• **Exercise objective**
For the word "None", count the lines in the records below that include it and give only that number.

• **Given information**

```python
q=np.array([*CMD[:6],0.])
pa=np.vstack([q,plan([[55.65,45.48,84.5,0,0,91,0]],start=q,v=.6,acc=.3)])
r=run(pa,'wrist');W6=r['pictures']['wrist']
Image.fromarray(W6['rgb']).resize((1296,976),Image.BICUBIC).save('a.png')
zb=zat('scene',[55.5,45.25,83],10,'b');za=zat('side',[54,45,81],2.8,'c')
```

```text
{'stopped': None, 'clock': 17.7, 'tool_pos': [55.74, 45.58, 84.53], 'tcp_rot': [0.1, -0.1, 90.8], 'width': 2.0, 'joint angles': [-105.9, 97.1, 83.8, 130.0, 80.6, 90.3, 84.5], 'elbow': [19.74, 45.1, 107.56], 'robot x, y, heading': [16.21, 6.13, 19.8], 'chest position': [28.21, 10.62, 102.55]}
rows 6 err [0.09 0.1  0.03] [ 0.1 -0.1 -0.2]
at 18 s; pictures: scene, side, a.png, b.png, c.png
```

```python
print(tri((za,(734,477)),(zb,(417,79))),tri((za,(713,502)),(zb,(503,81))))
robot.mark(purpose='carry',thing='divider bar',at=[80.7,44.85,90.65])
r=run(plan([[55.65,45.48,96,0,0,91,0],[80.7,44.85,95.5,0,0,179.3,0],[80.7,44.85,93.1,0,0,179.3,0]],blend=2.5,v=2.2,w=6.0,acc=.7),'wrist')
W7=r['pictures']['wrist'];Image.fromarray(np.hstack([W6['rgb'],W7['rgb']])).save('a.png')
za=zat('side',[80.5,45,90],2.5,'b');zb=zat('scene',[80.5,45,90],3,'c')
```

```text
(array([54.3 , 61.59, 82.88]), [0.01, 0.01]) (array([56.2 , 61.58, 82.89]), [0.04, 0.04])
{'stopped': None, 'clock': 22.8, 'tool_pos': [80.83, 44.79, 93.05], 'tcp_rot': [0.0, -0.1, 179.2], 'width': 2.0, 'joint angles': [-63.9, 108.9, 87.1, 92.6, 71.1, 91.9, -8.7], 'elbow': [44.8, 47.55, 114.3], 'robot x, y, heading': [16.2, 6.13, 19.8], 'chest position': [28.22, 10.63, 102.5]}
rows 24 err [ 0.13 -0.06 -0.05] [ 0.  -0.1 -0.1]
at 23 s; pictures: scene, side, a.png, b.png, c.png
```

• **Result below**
2